There is no commercial seller on the market today able to produce and offer to the public true lab-grown white diamonds, much less perfect (i.e. flawless and colorless) ones.

When it does happen, you can also expect the pricing will be thousands of dollars per carat (cheaper than natural, but diamond is diamond and it has value), and not $100/ct. Cutting costs for diamond can easily run $100+/ct alone, so just that cost ensures true lab grown white diamond for the gem market will not go below that.

If a seller is telling you that you are buying a lab grown white diamond, ask for an independent grading report. Otherwise, you can be very sure you are buying a simulant deceptively represented as a lab diamond. Related to that, it is against FTC regulations to market a diamond simulant as "diamond", "synthetic diamond", "man-made diamond", etc.

You can purchase real yellow, pink and blue lab-grown diamonds (in limited quantities and for smaller sizes), but not white.

A frequent claim of competitors to Asha who don't have the resources to produce their own amorphous diamond coating, here are some sample photos that will quickly show that an amorphous coating can make a significant change to the optical characteristics (Click here to see the images).

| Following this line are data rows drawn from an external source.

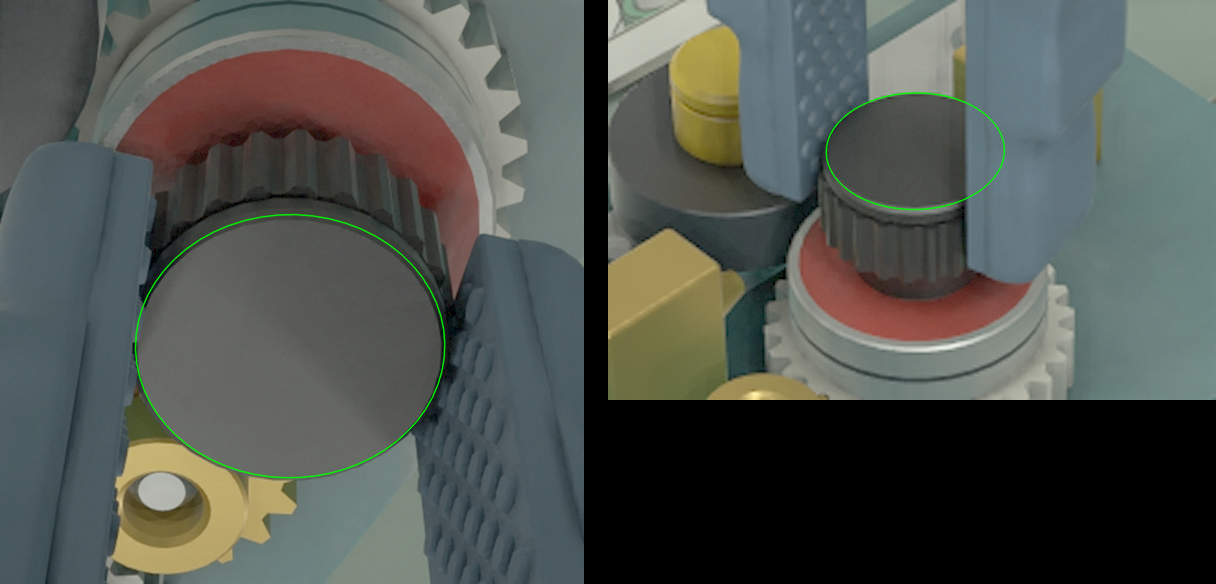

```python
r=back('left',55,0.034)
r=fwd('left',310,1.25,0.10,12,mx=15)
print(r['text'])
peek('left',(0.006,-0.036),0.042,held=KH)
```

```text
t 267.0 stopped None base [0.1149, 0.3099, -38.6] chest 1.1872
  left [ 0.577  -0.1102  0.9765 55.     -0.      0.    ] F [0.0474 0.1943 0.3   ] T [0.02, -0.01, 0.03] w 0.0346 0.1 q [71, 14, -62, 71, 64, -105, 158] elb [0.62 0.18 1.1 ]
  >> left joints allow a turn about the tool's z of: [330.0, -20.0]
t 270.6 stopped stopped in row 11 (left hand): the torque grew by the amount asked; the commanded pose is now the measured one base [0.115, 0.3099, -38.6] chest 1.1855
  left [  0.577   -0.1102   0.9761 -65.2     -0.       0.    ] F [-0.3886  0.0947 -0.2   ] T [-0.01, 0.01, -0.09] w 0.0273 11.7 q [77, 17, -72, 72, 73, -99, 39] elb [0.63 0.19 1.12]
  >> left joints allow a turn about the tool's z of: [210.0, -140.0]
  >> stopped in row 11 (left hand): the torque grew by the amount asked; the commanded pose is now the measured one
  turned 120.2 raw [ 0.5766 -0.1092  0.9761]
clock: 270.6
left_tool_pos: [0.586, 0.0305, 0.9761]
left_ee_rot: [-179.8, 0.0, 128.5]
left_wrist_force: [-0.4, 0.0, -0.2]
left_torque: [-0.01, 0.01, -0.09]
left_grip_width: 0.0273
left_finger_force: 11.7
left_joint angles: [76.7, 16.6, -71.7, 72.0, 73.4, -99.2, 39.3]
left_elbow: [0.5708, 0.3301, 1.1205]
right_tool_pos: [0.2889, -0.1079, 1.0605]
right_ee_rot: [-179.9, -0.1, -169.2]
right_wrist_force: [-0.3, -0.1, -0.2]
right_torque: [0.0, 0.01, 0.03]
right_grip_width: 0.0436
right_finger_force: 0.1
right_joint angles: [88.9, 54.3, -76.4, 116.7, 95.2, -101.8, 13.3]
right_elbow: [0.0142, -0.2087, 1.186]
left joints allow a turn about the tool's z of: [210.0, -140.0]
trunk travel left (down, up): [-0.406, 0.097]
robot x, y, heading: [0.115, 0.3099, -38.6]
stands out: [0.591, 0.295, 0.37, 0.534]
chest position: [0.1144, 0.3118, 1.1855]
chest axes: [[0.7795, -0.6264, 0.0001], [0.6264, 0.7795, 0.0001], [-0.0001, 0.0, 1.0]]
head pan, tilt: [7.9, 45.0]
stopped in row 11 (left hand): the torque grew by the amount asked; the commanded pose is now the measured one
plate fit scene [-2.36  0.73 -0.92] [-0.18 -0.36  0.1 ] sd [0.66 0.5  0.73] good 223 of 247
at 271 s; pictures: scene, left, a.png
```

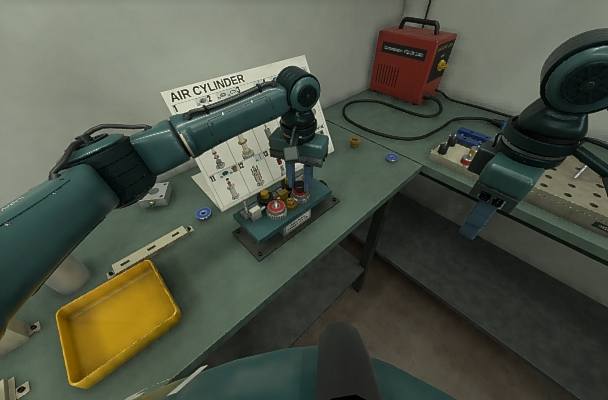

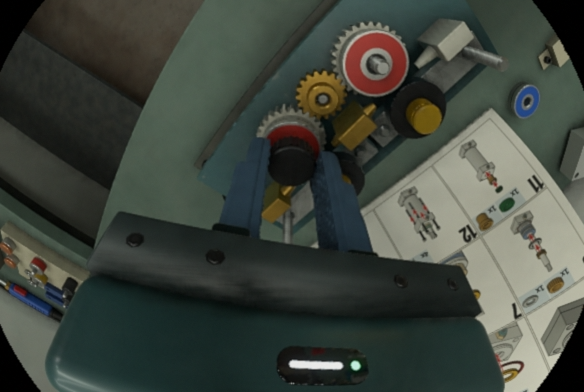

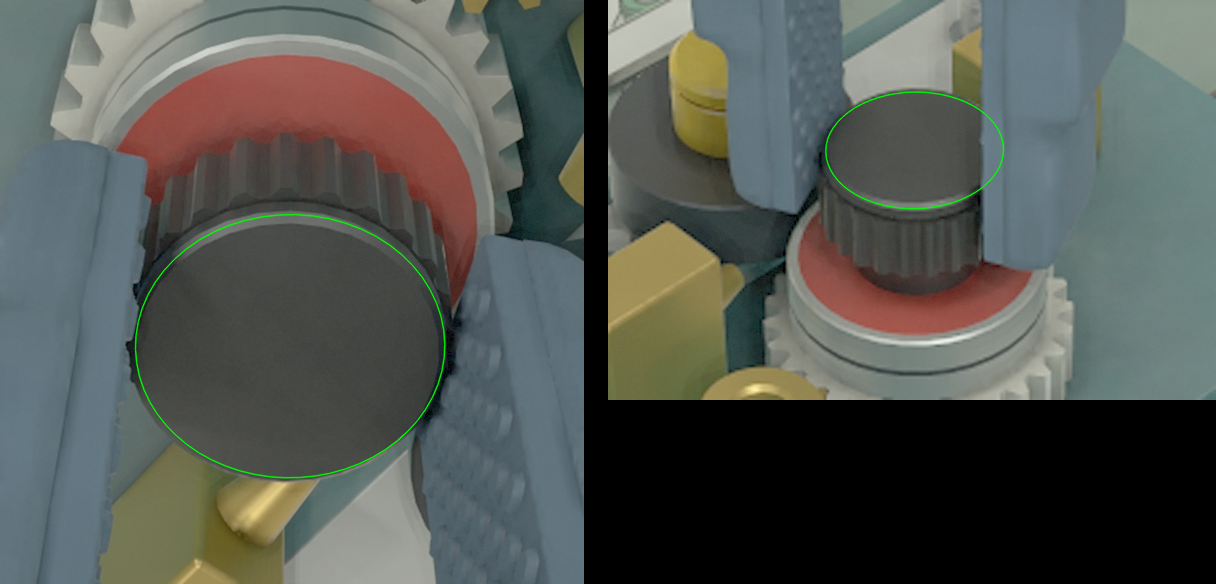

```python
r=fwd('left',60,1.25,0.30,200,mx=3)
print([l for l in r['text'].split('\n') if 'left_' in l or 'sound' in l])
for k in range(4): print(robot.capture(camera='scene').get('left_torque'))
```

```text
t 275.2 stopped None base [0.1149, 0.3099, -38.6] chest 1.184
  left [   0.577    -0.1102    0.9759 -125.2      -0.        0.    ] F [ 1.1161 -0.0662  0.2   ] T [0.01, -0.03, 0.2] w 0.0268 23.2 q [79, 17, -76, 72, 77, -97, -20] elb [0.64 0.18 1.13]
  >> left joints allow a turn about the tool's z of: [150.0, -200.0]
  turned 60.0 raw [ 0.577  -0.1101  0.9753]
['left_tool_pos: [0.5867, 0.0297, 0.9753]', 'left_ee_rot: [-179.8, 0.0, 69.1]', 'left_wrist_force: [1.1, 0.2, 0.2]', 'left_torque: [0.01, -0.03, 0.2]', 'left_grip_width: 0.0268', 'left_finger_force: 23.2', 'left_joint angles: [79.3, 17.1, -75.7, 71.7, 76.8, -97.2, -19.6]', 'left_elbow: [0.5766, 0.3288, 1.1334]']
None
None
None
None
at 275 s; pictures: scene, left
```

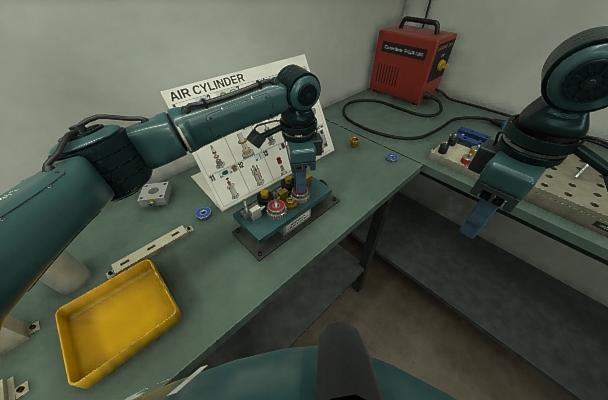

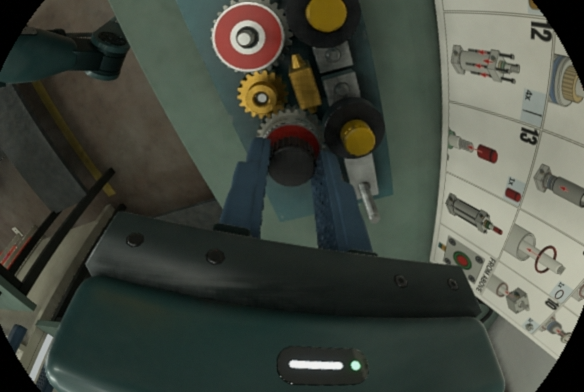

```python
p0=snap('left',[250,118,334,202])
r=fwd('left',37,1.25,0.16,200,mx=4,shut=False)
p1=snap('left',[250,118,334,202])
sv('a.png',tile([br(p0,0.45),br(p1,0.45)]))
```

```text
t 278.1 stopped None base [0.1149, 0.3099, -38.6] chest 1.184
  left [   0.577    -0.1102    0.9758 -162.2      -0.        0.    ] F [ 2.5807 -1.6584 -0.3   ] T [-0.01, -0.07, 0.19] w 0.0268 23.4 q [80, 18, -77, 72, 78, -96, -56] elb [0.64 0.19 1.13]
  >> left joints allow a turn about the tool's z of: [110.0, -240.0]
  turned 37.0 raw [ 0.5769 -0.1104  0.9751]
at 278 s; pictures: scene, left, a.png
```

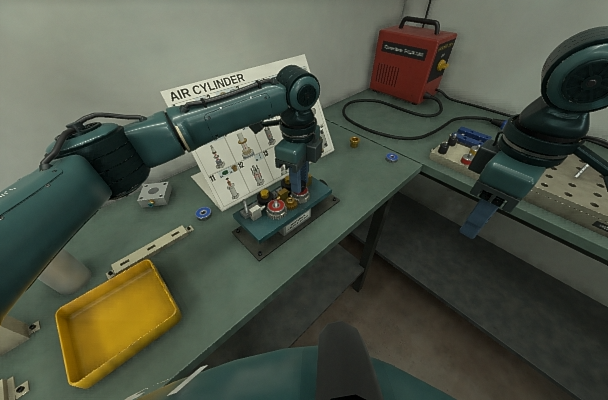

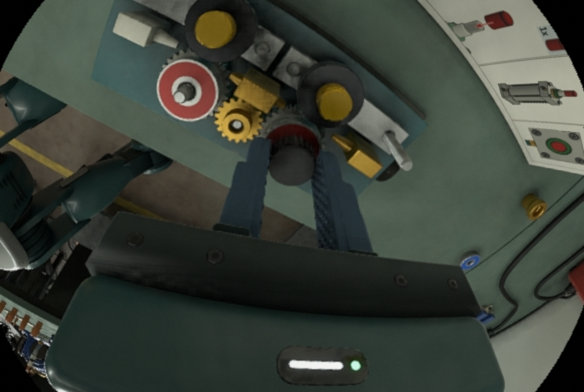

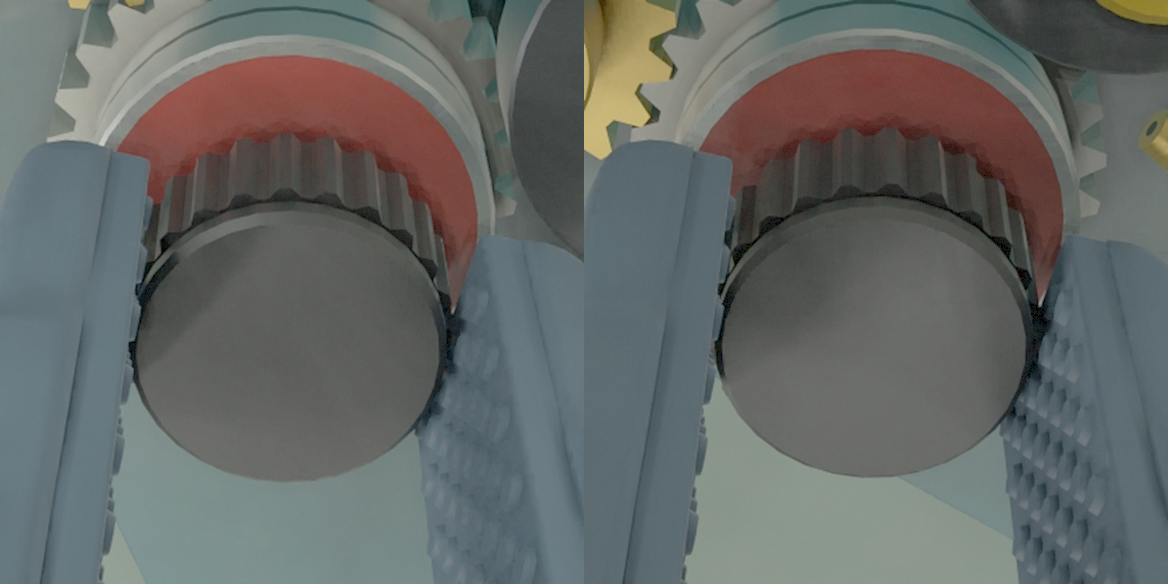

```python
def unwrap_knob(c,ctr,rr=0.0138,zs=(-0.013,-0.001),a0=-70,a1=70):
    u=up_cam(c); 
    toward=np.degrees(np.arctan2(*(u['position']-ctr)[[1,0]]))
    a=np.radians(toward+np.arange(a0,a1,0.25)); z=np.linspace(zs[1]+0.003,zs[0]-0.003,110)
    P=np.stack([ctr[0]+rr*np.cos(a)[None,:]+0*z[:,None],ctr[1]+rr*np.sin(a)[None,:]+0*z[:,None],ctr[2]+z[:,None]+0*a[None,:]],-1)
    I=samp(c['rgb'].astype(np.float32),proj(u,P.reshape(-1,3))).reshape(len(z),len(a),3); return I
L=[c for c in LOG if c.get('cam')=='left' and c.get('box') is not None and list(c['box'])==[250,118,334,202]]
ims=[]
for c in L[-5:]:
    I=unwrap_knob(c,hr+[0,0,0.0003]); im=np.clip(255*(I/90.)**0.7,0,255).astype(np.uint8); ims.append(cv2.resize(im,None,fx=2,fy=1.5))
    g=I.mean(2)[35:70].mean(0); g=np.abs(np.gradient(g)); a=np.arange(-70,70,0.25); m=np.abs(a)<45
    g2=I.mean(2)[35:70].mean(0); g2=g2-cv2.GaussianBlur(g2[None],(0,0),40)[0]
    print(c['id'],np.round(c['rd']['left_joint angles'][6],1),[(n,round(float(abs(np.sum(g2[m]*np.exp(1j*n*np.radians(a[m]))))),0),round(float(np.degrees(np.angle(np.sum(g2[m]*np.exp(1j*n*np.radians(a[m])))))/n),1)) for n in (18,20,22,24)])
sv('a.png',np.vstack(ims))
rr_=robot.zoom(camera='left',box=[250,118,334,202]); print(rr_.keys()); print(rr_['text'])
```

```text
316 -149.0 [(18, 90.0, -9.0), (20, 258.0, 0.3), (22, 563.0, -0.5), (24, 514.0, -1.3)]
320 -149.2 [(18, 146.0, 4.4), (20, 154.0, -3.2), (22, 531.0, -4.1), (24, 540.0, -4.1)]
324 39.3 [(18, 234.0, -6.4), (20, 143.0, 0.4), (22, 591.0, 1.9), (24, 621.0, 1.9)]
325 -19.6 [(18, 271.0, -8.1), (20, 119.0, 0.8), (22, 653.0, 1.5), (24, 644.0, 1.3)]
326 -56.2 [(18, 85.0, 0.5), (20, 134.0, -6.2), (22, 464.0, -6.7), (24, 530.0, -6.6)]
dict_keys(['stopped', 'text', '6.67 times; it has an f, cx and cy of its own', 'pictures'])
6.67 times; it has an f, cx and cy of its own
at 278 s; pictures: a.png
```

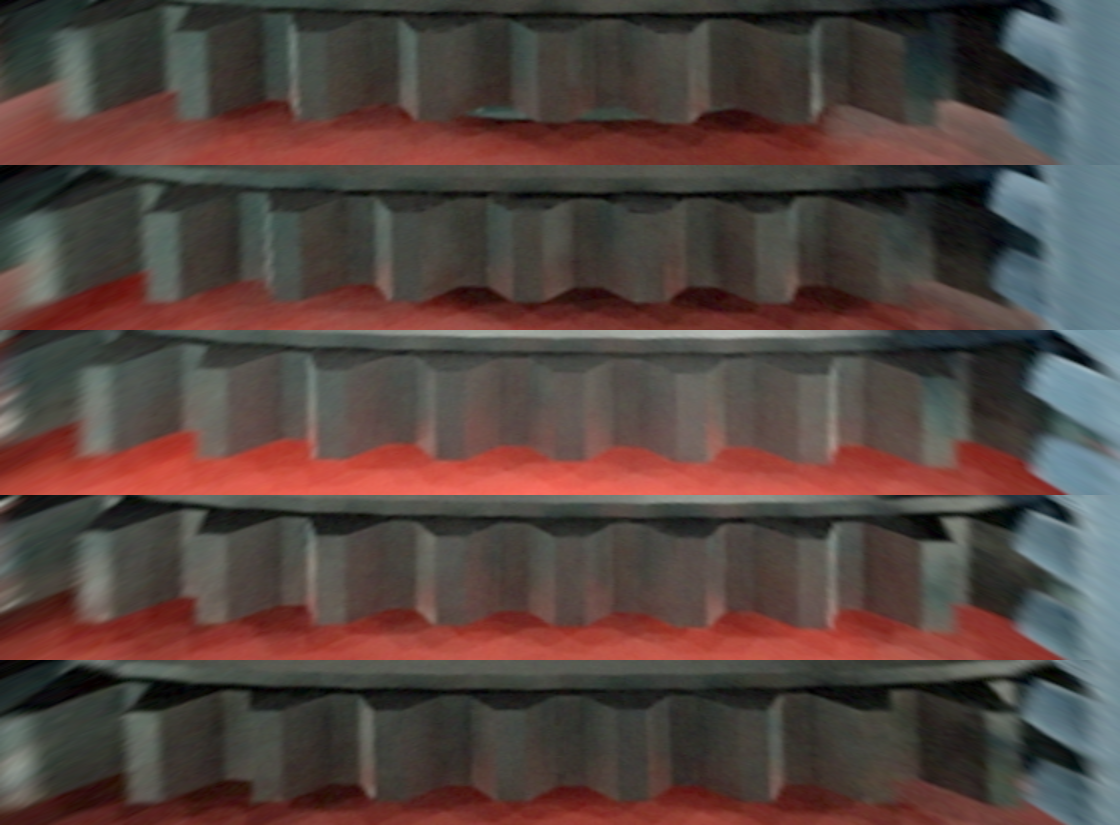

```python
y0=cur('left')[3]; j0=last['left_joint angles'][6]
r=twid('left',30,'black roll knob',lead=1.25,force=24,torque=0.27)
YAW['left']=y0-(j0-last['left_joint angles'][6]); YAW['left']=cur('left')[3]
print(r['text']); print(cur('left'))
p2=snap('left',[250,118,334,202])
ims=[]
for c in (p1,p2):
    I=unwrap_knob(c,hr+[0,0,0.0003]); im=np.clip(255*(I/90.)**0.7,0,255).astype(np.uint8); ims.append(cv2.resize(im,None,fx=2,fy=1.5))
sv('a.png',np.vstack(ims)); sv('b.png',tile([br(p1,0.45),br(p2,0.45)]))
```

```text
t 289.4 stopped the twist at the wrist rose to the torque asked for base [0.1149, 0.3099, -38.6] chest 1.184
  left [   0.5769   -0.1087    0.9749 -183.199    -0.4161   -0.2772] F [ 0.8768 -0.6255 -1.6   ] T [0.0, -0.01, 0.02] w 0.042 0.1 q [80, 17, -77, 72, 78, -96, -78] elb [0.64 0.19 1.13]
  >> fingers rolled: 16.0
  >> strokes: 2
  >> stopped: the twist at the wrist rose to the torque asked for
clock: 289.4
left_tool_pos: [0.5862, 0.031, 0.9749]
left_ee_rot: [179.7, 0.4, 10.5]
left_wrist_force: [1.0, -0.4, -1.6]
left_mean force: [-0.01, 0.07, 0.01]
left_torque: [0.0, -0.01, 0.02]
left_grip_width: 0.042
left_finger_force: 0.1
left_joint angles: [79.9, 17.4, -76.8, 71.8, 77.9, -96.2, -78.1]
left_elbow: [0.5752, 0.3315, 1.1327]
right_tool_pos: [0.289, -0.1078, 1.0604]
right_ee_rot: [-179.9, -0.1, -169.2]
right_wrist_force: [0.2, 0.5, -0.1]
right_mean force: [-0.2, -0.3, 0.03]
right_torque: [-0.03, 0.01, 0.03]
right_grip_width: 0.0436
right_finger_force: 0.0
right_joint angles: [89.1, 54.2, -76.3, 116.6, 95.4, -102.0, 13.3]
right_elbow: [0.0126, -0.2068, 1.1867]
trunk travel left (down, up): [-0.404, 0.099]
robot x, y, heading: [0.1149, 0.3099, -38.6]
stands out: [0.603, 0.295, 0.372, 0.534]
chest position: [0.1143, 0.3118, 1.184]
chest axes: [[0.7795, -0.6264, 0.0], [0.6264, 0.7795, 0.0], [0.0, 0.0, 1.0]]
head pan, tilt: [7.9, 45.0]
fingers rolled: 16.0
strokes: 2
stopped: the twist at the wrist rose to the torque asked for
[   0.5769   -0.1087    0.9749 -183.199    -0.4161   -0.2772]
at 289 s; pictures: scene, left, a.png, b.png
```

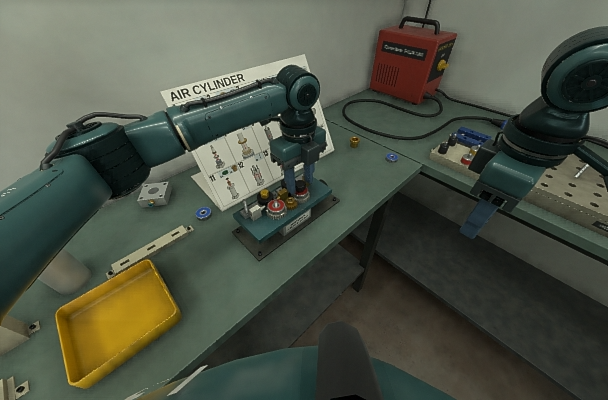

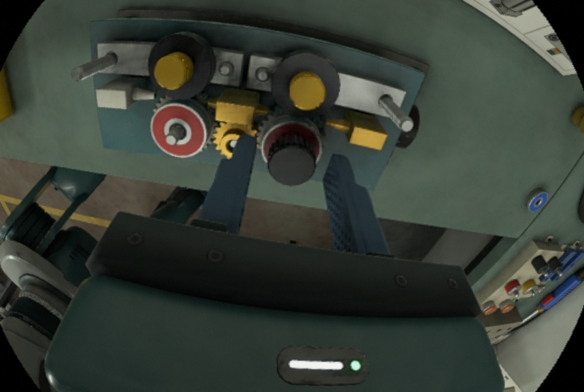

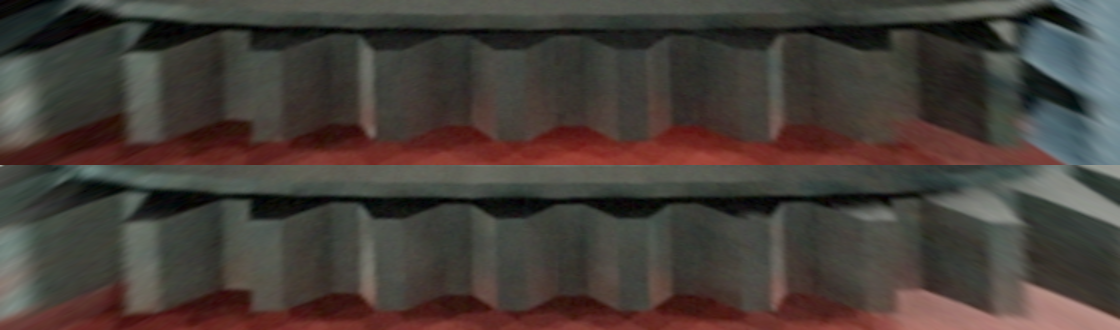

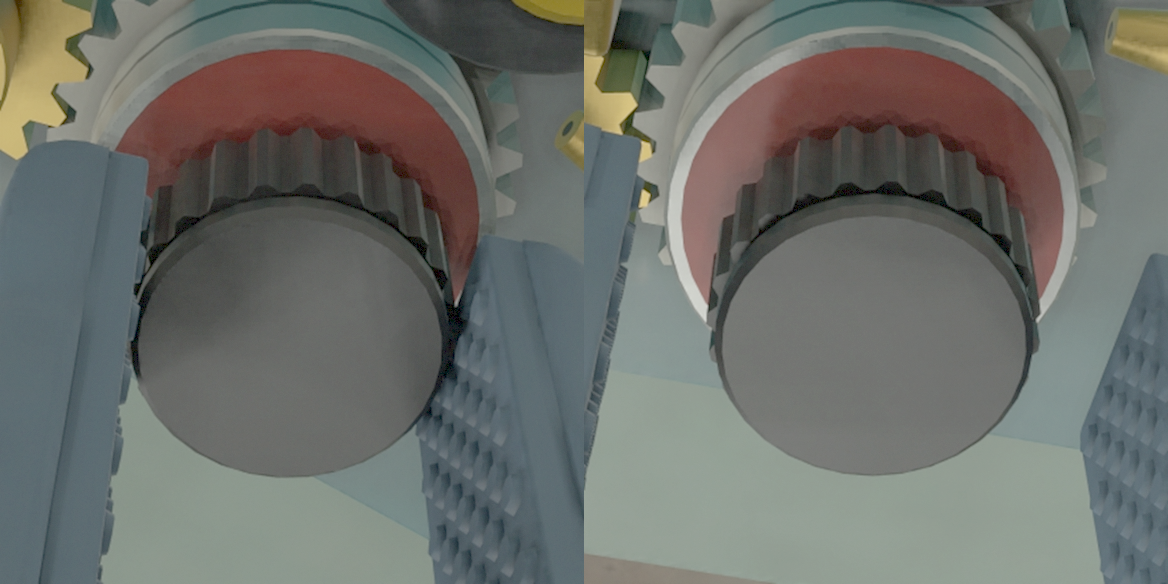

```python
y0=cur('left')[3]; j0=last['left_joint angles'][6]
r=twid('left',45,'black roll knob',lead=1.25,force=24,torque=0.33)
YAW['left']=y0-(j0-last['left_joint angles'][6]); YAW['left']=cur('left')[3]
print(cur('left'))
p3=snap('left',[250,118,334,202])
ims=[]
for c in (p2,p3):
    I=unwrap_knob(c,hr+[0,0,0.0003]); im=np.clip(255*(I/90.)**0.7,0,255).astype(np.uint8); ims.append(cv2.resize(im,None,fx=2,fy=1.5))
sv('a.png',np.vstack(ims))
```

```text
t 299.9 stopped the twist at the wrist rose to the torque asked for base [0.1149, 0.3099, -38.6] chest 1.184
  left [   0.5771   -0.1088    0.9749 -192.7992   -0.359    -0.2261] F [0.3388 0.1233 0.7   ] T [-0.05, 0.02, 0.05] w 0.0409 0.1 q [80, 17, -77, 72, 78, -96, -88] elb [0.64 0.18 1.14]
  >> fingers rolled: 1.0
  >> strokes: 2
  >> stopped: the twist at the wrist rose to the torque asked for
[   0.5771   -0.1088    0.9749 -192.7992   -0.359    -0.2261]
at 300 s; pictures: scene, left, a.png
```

The Amorphous Diamond Coating also offers:
  • Additional hardness, toughness and scratch resistance (the newest Asha available (v5) measures approximately 9.7 on the Mohs scale).
  • Standard CZ is somewhat porous, allowing skin oils, dirt, soap, to stick to it and be absorbed into the stone, clouding and dulling its appearance over time. Asha’s ADT is non-porous, and with its coefficient of friction less than that of Teflon, non-stick, so skin oils, etc. can be easily cleaned away.
  • More 'realistic' and diamond-like appearance
    • CZ is made of thicker molecules than diamond so more light is slowed down while passing through which moves additional light from the non-visible spectrum into the visible spectrum and the first color the human eye can see is blue, and this is the reason many standard CZs have an awful bluish cast or haze. This bluish cast should not be confused with reflection, as an example: looking at a diamond or sim in sunlight on a clear day and the stone looks blue simply because it is reflecting the blue of the sky. The ADT of Asha filters out much of this additional light, giving it closer light return to that of a diamond.
    • CZ has less brilliance (white light return) than a diamond but more fire (colored light return) and is singly refractive, as diamond is. Asha, with its ADT, offers what no other simulant can, a diamond-like luster and a beautiful balance of brilliance and fire.
More details on the amorphous diamond coating used in the Asha can be found here.

Currently there is only one grade of Moissanite available: VG or Very Good. has developed an enhancement process to whiten Moissanite gemstones, but it is exclusively available through their website.

CZ can be made with different dopants, and can be produced to a number of different quality grades depending on quality and % ratios of the different ingredients. The cooling process, and of course, the actual cutting and polishing also impact its final appearance.

All CZ has the same primary ingredient (zirconium) and therefore shares common strengths and weaknesses, but to say they are all the same is like saying all wine is the same because all wine is made from grapes.

Many simulant makers like to act as if cutting glass is an impressive feat, or something that only diamonds can do (and hence imply their simulants are as hard as diamond).

However, glass is not that hard compared to most crystals - only 6 on the Mohs scale of hardness (Diamond is 10, Sapphire/Ruby are 9, etc), and thus the ability to cut/scratch glass would pretty much be a given.

The use of cutting glass as a test if it is a diamond or simulant probably hearkens back to the early days of diamond simulants, when the most common simulant *was* glass. Thus, seeing if it could cut/scratch glass would actually be a valid test (150 years ago) to differentiate between a glass simulant and diamond.